于正居然不顾我和他合作《大丫鬟》和《国色天香》也是同样的合作方式——都是我先创作完全稿,交付给他,他拉到投资后再和我补签合同付我稿酬的事实,如此恶毒中伤我!哪怕我已是一个年近四旬、孩子都快小学毕业了的母亲!
但这样荒谬的谣言却如毒草一般疯长,很快传遍了影视圈,并传进了我曾经工作过13年的新闻圈。在过去的两年时间里,我在各种场合听各种人传播着我和某人之间子虚无有的“绯闻”。加上去年我和某人因北爱的版权闹纠纷之后,于正更是正中下怀,变本加厉,什么我“因爱生恨”的谣言满天飞,他甚至还编造出了很多绯闻的细节,甚至用不点名而用字母代替的方式,在微博上公开造谣。将一个普通的版权纠纷硬生生扭曲成了闹剧!
我的生活因此受到重大干扰,我没想到我这个做了13年严肃的新闻调查、信奉正义信奉真善美的女记者,没有被强权压倒,没有被黑社会的威胁吓倒,却居然会被娱乐圈的下三滥手段给害得苦不堪言!
无独有偶,《美人心计》的原作者瞬间倾城后来也不再和于正合作。于正为了报复她,也在外大肆造谣,手段和对付我的类似:诬蔑对方私生活作风不好!
可怜我和倾城都是真正的文人,又都是女人,我们对于正这种娱乐圈的流氓大亨的卑劣手段,真的是束手无策。倾城选择了忍耐,而我也只能在微博和博客上作一些澄清,效果实在有限。
我很奇怪,如果说他编织谣言攻击我和瞬间倾城,是因为我们和他有“过节”,那他平时大嘴一张,各种描绘得无比真实的毁人不倦的“情节”就一连串地吐了出来,涉及的人也许和他并无利益关联,甚至都从无往来,这么损人不利己又是为了什么呢?
我个人觉得,于正不是简单的人品有问题,而是人格上有缺陷。他的心理不太正常,他总是把幻想和编织情节的职业习惯带入现实的生活,他也许并非有意害人,而只是想自娱自乐,这也许就是他生活的一部份!
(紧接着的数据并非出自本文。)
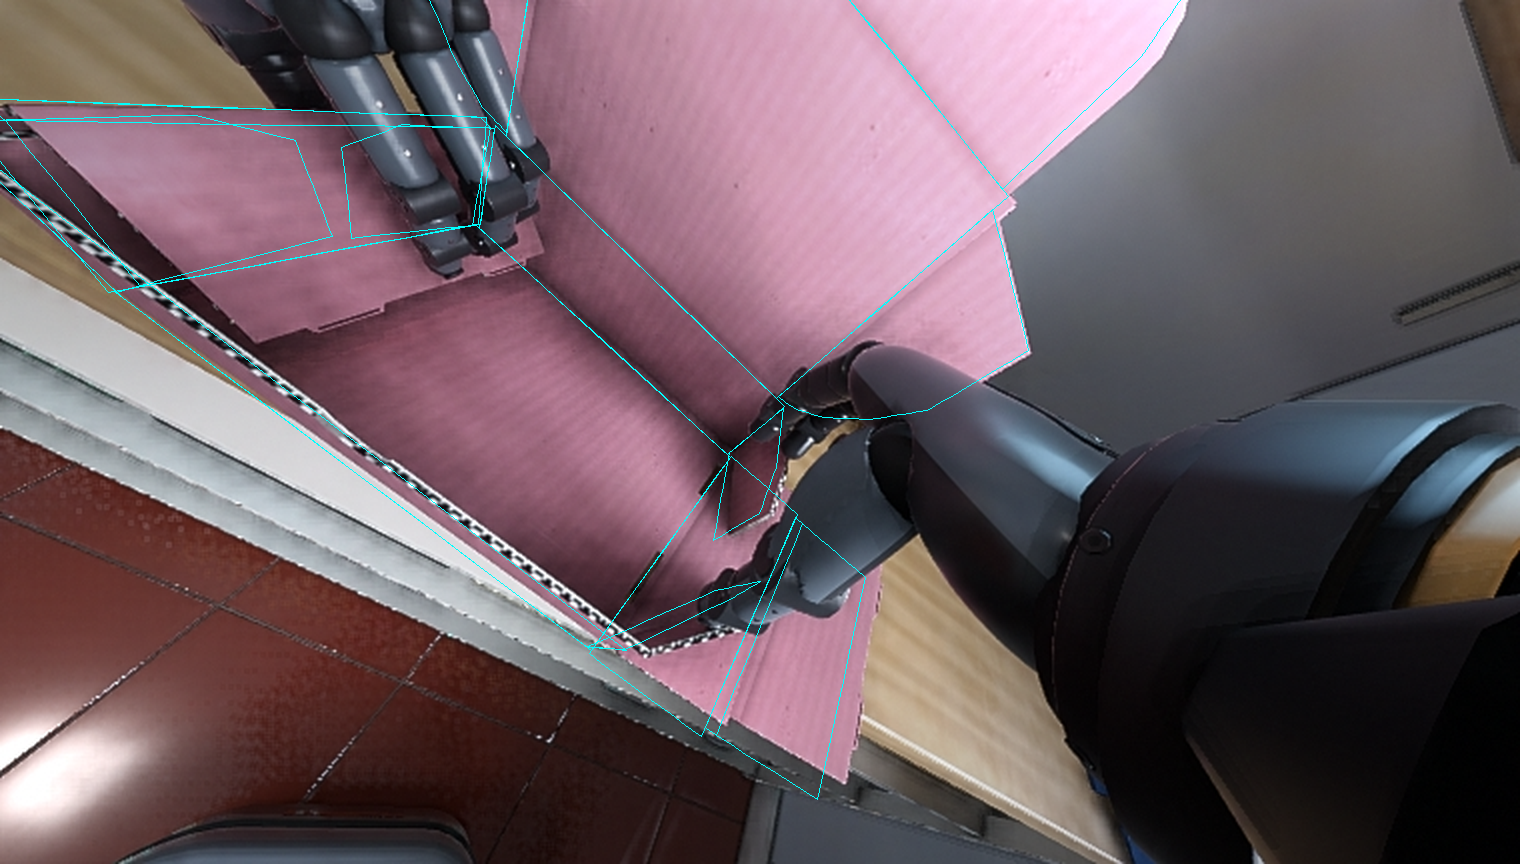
很多圈里人都说,于正对你有恩,你怎么能说他的坏话呢?但我认为,我的成功,主要是因为我自己的天份和勤奋,我有二十多年小说创作经验,十多年新闻记者的丰厚积累,以及比常人更刻苦的拼劲儿,则我转型编剧成功是必然,不成功是偶然。于正和我主要是合作关系,我们互惠互利互相成就。他从本质上说并非我的恩人,而是给了我这个万事俱备的人一股东风的贵人!
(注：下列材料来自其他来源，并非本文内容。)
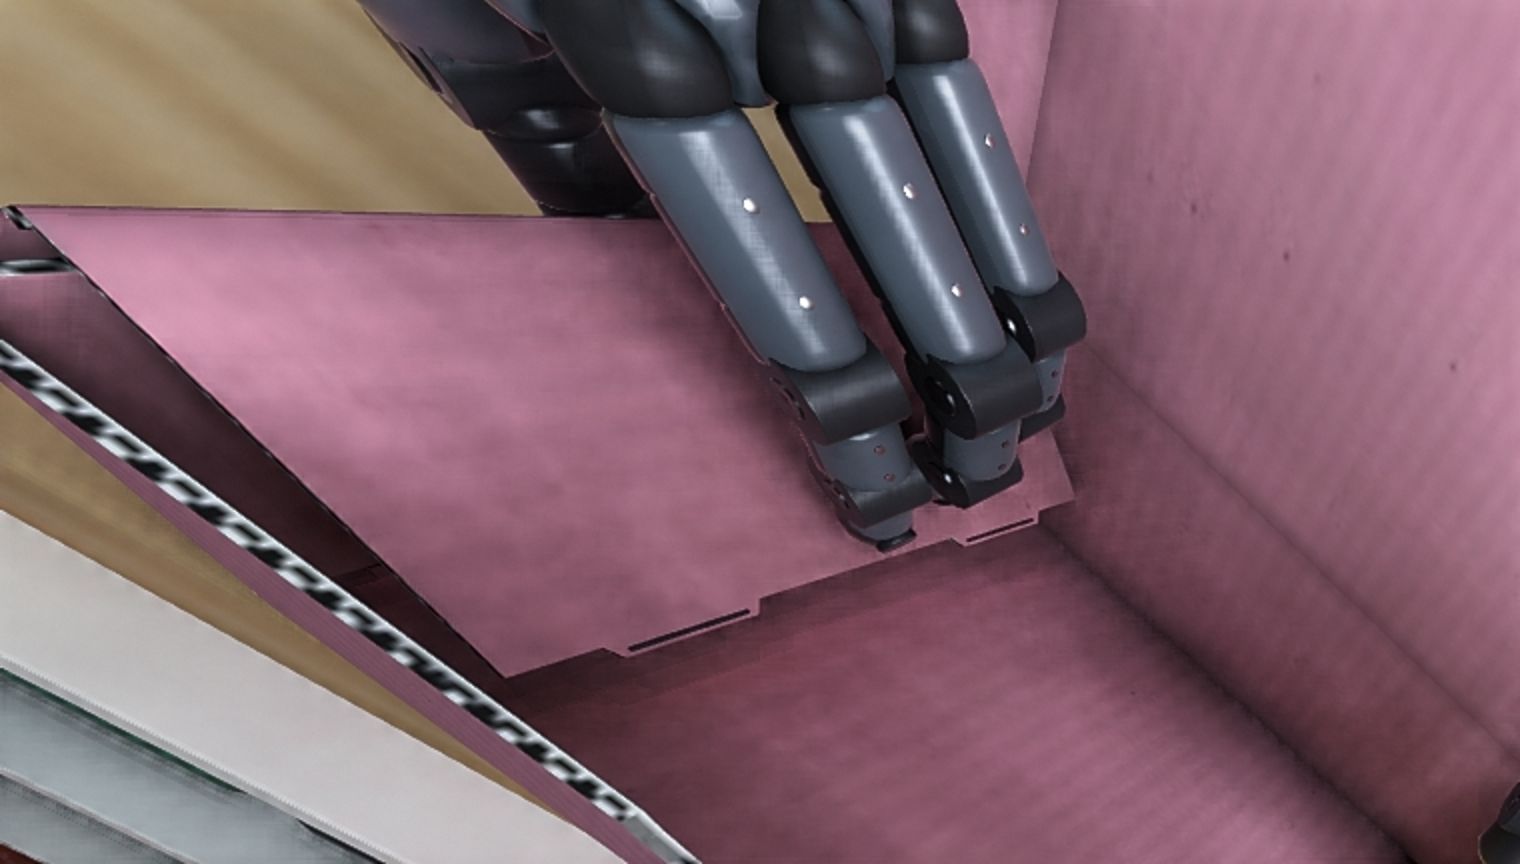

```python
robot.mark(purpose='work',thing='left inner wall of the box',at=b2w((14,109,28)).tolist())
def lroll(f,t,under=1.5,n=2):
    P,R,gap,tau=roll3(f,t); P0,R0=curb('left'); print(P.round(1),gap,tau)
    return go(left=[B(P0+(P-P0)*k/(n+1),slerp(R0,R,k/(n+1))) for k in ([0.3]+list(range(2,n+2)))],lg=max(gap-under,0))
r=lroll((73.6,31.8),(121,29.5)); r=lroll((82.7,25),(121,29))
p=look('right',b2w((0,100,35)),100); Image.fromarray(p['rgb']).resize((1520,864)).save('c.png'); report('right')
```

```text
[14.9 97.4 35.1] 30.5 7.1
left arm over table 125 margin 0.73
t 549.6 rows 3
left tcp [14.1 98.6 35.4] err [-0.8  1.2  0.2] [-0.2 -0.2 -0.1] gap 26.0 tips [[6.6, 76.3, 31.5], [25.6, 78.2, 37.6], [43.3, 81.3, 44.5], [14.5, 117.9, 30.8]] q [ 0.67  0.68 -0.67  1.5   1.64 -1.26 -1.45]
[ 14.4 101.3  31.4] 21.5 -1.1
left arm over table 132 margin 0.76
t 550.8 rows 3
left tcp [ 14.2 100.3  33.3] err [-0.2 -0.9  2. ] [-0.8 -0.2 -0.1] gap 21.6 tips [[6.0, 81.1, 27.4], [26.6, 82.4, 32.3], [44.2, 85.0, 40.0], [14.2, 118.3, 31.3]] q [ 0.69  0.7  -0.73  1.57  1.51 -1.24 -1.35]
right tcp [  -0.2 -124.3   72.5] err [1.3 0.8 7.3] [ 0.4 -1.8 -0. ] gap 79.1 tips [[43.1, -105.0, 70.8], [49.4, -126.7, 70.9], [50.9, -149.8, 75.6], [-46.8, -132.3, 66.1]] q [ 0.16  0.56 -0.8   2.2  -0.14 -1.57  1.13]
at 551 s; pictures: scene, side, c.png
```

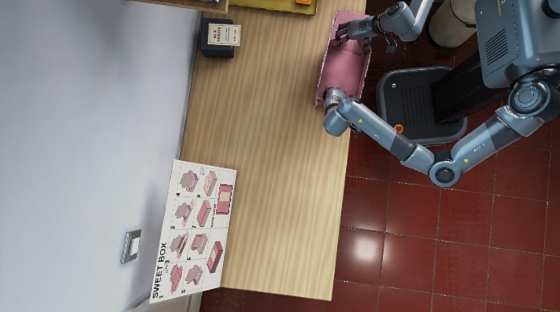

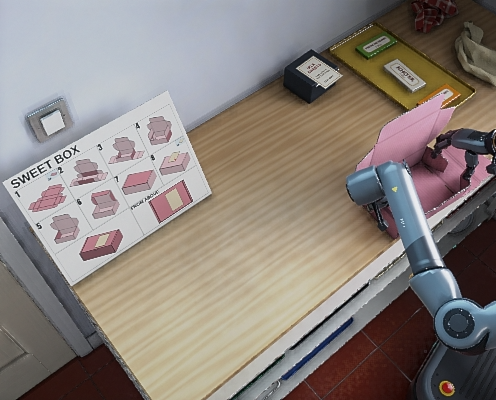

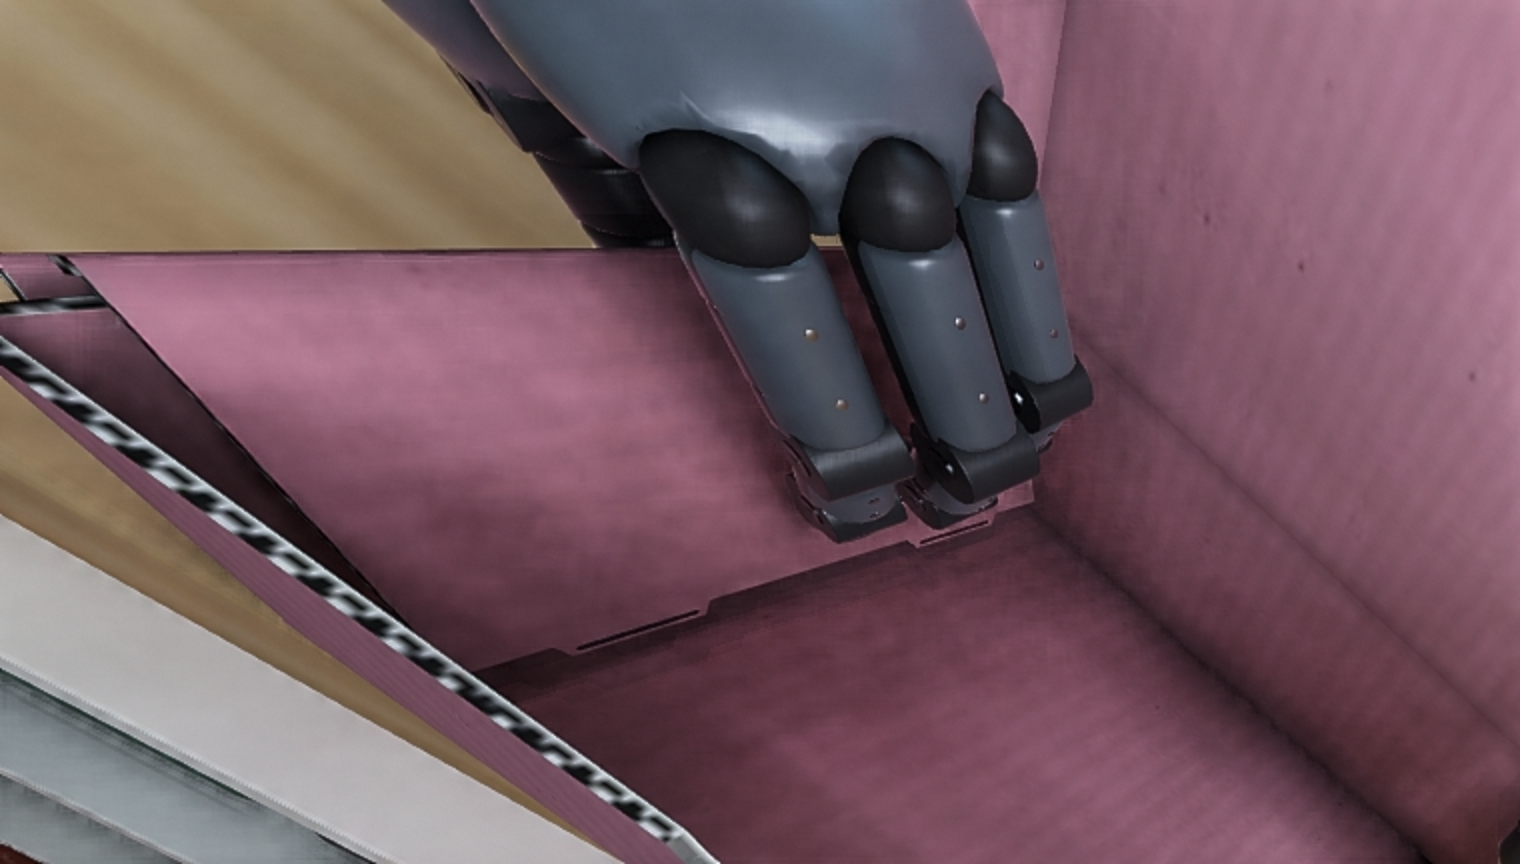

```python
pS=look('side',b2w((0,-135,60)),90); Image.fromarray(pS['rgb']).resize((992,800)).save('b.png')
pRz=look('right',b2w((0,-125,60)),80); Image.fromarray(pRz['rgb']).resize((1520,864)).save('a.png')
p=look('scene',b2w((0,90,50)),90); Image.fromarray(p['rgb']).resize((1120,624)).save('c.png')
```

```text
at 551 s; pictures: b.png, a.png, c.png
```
但,不管怎么说,如果当初没有于正的推荐,我的《大丫鬟》或许不会那么顺利投拍,我要完成由记者向编剧的转型,也许会需要更长的时间,他对我事实上起到的作用利大于弊;而在合作的过程中,于正或有意或无意地,也教了我很多编剧的常识和影视圈的行规,他对我也有事实上的师徒之义。所以,我既不齿这个人,却又不能不感激这个人在我的编剧道路上所起的特殊作用。
于正被打了,有很多人以为我会幸灾乐祸,但其实不是。
我是个恩怨分明的人。别人对我的不好,我会记得,但别人对我的好,我更会记得。去年冬天,偶然听说于正的腿不知是因病还是因伤,瘸了一段时间,我还曾有过打电话慰问他一下的念头。但多年不联系,他以前的手机号码都已过期。再加上这圈子的人都习惯了复杂性思维和有罪推定,你一个单纯的举动,说不定会被圈里人甚至于正本人看作矫情或解读出更多不堪的东西!人言可畏,人心难测,我还是放弃了。
人生路漫漫,所有的是非恩怨都终将烟消云散。而人生旅途中遭遇的所有人和事,都是风景,都是财富。
所以,感慨追思一番之后,我还是真心祝愿于正先生身体健康、擅于自省、能过得更如意吧!